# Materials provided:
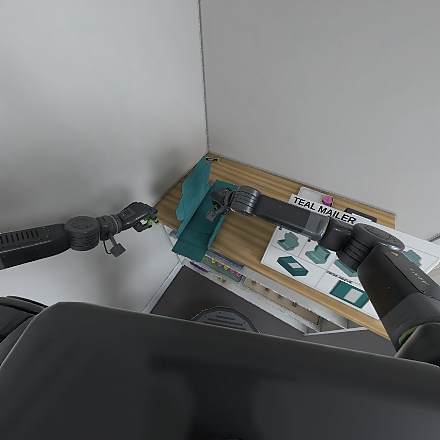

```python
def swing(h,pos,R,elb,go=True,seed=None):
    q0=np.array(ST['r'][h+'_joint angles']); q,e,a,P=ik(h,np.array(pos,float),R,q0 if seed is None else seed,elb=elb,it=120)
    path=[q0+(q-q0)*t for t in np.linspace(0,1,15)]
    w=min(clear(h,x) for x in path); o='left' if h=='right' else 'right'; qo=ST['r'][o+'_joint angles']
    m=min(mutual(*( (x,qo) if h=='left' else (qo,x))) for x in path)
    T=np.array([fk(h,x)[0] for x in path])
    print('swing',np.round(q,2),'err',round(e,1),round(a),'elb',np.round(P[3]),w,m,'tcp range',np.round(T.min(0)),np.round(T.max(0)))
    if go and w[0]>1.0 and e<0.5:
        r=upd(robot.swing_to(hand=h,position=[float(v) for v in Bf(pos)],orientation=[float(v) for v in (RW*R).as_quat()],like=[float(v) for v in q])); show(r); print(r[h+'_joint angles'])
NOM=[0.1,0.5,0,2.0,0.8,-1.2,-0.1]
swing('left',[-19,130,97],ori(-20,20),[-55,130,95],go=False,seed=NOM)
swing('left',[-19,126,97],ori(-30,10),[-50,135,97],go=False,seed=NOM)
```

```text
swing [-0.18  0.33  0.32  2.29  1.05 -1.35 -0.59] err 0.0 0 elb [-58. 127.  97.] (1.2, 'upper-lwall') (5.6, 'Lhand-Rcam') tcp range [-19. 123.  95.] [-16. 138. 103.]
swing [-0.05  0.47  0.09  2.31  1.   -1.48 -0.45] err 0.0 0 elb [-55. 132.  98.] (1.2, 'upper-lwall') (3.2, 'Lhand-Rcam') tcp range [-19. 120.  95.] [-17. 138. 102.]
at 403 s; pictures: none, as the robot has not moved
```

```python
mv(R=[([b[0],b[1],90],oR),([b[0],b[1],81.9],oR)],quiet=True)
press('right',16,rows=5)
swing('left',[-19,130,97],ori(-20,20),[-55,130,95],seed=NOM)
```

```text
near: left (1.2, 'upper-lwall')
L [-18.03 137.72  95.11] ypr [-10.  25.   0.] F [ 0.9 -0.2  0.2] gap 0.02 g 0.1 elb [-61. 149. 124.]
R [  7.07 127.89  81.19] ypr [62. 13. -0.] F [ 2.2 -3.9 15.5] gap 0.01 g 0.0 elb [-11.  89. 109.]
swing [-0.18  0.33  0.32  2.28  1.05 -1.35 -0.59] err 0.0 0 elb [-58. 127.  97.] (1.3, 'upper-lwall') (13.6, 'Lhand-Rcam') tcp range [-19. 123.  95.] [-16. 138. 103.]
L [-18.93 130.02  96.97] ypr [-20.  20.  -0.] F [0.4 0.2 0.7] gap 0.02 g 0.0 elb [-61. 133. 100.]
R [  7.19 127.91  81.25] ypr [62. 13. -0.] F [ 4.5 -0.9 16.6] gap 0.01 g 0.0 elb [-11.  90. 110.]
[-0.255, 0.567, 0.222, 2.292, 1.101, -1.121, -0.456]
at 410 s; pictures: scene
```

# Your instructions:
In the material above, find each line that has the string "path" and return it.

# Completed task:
    path=[q0+(q-q0)*t for t in np.linspace(0,1,15)]
    w=min(clear(h,x) for x in path); o='left' if h=='right' else 'right'; qo=ST['r'][o+'_joint angles']
    m=min(mutual(*( (x,qo) if h=='left' else (qo,x))) for x in path)
    T=np.array([fk(h,x)[0] for x in path])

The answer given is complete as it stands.